Comme le social est un domaine hybride, notamment dans les rapports entre le public et le privé, la méthode de Donzelot va consister à dégager des petites lignées pures, successives ou simultanées, qui vont chacune agir pour former un contour ou un pan, un caractère du nouveau domaine. Le social se trouvera à l’entrecroisement de toutes ces petites lignées. Encore faut-il distinguer le milieu sur lequel ces lignes agissent, de manière à l’investir et à le faire muer : la famille – non pas que la famille soit incapable d’être elle-même moteur d’évolution, mais elle l’est nécessairement par couplage avec d’autres vecteurs, tout comme les autres vecteurs entrent dans des rapports de couplage ou de croisement pour agir sur elle. Donzelot ne fait donc pas du tout un livre de plus sur la crise de la famille : la crise n’est que l’effet négatif de la montée des petites lignes ; ou plutôt, l’ascension du social et la crise de la famille sont le double effet politique des mêmes causes élémentaires. D’où le titre « Police des familles », qui exprime avant tout cette corrélation, et échappe au double danger d’une analyse sociologique trop globale et d’une analyse morale trop sommaire.

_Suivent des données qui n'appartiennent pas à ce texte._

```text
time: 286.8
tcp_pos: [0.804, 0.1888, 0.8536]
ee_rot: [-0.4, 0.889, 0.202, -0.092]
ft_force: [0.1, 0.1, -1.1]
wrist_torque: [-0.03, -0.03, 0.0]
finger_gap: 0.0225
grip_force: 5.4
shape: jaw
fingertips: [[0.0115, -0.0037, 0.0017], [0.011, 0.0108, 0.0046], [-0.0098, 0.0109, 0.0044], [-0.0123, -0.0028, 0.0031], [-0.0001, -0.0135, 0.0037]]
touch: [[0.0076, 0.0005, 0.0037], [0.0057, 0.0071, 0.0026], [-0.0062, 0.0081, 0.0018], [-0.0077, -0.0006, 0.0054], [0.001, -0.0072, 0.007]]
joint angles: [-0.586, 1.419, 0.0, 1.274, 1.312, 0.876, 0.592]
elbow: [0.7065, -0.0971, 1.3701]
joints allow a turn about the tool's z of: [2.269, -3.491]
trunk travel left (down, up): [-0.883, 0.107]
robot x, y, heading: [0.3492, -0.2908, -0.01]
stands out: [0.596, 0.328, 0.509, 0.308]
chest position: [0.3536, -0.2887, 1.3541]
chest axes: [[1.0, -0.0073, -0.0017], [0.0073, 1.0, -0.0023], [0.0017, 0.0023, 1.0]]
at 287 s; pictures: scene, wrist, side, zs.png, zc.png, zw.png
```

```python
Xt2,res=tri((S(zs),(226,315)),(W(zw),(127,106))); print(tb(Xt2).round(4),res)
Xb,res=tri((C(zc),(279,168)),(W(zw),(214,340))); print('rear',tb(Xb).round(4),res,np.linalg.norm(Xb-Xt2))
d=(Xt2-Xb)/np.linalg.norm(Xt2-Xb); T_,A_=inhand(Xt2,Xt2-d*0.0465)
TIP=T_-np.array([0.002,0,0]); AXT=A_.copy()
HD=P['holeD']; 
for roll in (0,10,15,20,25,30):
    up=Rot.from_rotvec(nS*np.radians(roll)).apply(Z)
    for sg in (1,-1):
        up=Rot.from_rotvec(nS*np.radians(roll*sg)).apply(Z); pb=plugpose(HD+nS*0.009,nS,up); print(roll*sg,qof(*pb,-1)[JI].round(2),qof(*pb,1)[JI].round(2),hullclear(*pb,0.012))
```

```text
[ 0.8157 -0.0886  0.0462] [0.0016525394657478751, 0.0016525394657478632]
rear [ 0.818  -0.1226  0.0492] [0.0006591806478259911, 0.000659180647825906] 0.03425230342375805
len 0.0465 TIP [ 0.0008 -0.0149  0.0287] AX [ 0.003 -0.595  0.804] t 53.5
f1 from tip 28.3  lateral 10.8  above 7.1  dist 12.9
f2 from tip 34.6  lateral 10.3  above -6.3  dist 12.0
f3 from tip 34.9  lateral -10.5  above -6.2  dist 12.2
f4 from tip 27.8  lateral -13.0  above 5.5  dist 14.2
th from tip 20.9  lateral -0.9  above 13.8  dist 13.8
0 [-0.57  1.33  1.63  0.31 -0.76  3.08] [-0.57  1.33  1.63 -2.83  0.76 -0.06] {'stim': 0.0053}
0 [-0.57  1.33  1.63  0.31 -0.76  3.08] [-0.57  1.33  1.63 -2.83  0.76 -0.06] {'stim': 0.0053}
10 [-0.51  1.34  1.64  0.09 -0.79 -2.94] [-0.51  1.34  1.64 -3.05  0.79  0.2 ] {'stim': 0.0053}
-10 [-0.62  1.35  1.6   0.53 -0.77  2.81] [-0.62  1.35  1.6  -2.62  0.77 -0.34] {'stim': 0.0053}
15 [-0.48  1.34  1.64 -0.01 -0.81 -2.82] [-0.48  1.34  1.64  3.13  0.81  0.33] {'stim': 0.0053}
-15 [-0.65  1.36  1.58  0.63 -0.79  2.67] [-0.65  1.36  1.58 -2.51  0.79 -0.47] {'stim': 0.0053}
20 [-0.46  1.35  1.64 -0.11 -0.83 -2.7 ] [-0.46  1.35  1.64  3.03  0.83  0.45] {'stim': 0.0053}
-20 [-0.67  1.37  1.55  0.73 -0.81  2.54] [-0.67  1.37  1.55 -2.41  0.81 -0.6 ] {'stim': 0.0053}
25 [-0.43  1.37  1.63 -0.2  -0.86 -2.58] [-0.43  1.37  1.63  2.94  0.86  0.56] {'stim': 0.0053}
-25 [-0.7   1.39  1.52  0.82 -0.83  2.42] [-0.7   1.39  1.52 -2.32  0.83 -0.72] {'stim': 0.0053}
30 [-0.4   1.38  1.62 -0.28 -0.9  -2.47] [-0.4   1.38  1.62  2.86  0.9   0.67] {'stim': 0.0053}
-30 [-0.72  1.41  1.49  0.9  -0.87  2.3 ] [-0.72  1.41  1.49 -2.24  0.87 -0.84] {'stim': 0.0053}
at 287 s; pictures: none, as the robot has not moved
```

Une troisième ligne se trace, dans la mesure où la famille conjugale tend elle-même à se dégager partiellement de l’autorité paternelle ou maritale du chef de famille. Le divorce, le développement de l’avortement des femmes mariées, la possibilité de déchéance paternelle sont les points les plus remarquables sur cette ligne. Mais, plus profondément, ce qui est compromis, c’est la subjectivité que la famille trouvait dans son « chef » responsable, capable de la gouverner, et l’objectivité, qu’elle tenait de tout un réseau de dépendances et de complémentarités la rendant elle-même gouvernable. Il faudra d’une part trouver de nouvelles incitations subjectives ; et c’est là que Donzelot montre le rôle de l’appel à l’épargne, qui devient pièce maîtresse du nouveau dispositif d’assistance (d’où la différence entre l’ancienne charité et la nouvelle philanthropie, où l’aide doit être conçue comme investissement). Il faudra d’autre part que le réseau des anciennes dépendances soit remplacé par des interventions directes où le système industriel lui-même vient remédier aux tares dont il rend la famille responsable (ainsi la législation sur le travail des enfants, où le système est censé défendre l’enfant contre sa propre famille : deuxième aspect de la philanthropie). Or, dans le premier cas, l’Etat tend à se libérer de charges trop lourdes en faisant jouer l’incitation à l’épargne et l’investissement privé ; tandis que, dans le second cas, l’Etat est amené à intervenir directement, en faisant de la sphère industrielle une « civilisation des mœurs ». Si bien que la famille peut être simultanément l’objet d’une louange libérale, en tant que lieu de l’épargne, et l’objet d’une critique sociale et même socialiste, en tant qu’agent d’exploitation (protéger la femme et l’enfant). Simultanément, l’occasion d’une décharge de l’Etat libéral, et la cible ou la charge de l’Etat interventionniste : non pas querelle idéologique, mais deux pôles d’une stratégie sur la même ligne. C’est là que l’hybridation des deux secteurs, public et privé, prend une valeur positive pour former le social.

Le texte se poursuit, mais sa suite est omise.